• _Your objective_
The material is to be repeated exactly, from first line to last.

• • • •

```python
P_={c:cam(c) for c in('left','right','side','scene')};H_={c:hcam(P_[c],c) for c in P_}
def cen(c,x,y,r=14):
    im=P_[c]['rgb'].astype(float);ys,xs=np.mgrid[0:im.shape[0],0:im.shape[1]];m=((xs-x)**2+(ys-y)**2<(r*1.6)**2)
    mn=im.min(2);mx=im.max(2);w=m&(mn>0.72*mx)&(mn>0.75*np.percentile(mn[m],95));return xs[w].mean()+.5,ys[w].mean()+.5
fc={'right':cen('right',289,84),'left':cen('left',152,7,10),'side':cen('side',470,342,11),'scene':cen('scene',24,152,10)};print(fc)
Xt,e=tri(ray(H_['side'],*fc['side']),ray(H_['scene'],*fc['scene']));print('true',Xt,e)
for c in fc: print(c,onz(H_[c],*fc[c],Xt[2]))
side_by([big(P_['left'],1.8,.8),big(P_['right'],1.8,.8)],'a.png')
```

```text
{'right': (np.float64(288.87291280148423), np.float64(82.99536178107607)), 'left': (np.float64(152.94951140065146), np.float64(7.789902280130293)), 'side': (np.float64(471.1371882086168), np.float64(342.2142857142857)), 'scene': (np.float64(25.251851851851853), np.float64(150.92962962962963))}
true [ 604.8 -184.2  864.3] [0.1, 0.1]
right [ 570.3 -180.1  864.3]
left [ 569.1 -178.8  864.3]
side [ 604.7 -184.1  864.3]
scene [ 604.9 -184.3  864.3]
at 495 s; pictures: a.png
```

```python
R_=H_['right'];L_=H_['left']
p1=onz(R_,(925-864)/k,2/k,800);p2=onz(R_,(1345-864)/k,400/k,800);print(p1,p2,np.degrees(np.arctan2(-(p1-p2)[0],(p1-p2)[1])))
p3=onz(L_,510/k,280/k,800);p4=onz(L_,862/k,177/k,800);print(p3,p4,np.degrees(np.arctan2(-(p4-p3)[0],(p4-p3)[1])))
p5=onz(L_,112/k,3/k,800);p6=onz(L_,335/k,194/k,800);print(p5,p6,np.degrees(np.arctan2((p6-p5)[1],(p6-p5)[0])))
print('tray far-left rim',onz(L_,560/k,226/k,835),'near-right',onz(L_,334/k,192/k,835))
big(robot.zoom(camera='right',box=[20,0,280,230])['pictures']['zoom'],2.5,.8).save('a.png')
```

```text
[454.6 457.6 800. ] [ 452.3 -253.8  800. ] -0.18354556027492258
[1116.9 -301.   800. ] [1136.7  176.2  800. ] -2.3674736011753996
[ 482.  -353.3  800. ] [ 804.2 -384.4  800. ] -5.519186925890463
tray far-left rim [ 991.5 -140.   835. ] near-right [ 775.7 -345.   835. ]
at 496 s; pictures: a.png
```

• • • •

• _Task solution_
```python
P_={c:cam(c) for c in('left','right','side','scene')};H_={c:hcam(P_[c],c) for c in P_}
def cen(c,x,y,r=14):
    im=P_[c]['rgb'].astype(float);ys,xs=np.mgrid[0:im.shape[0],0:im.shape[1]];m=((xs-x)**2+(ys-y)**2<(r*1.6)**2)
    mn=im.min(2);mx=im.max(2);w=m&(mn>0.72*mx)&(mn>0.75*np.percentile(mn[m],95));return xs[w].mean()+.5,ys[w].mean()+.5
fc={'right':cen('right',289,84),'left':cen('left',152,7,10),'side':cen('side',470,342,11),'scene':cen('scene',24,152,10)};print(fc)
Xt,e=tri(ray(H_['side'],*fc['side']),ray(H_['scene'],*fc['scene']));print('true',Xt,e)
for c in fc: print(c,onz(H_[c],*fc[c],Xt[2]))
side_by([big(P_['left'],1.8,.8),big(P_['right'],1.8,.8)],'a.png')
```

```text
{'right': (np.float64(288.87291280148423), np.float64(82.99536178107607)), 'left': (np.float64(152.94951140065146), np.float64(7.789902280130293)), 'side': (np.float64(471.1371882086168), np.float64(342.2142857142857)), 'scene': (np.float64(25.251851851851853), np.float64(150.92962962962963))}
true [ 604.8 -184.2  864.3] [0.1, 0.1]
right [ 570.3 -180.1  864.3]
left [ 569.1 -178.8  864.3]
side [ 604.7 -184.1  864.3]
scene [ 604.9 -184.3  864.3]
at 495 s; pictures: a.png
```

```python
R_=H_['right'];L_=H_['left']
p1=onz(R_,(925-864)/k,2/k,800);p2=onz(R_,(1345-864)/k,400/k,800);print(p1,p2,np.degrees(np.arctan2(-(p1-p2)[0],(p1-p2)[1])))
p3=onz(L_,510/k,280/k,800);p4=onz(L_,862/k,177/k,800);print(p3,p4,np.degrees(np.arctan2(-(p4-p3)[0],(p4-p3)[1])))
p5=onz(L_,112/k,3/k,800);p6=onz(L_,335/k,194/k,800);print(p5,p6,np.degrees(np.arctan2((p6-p5)[1],(p6-p5)[0])))
print('tray far-left rim',onz(L_,560/k,226/k,835),'near-right',onz(L_,334/k,192/k,835))
big(robot.zoom(camera='right',box=[20,0,280,230])['pictures']['zoom'],2.5,.8).save('a.png')
```

```text
[454.6 457.6 800. ] [ 452.3 -253.8  800. ] -0.18354556027492258
[1116.9 -301.   800. ] [1136.7  176.2  800. ] -2.3674736011753996
[ 482.  -353.3  800. ] [ 804.2 -384.4  800. ] -5.519186925890463
tray far-left rim [ 991.5 -140.   835. ] near-right [ 775.7 -345.   835. ]
at 496 s; pictures: a.png
```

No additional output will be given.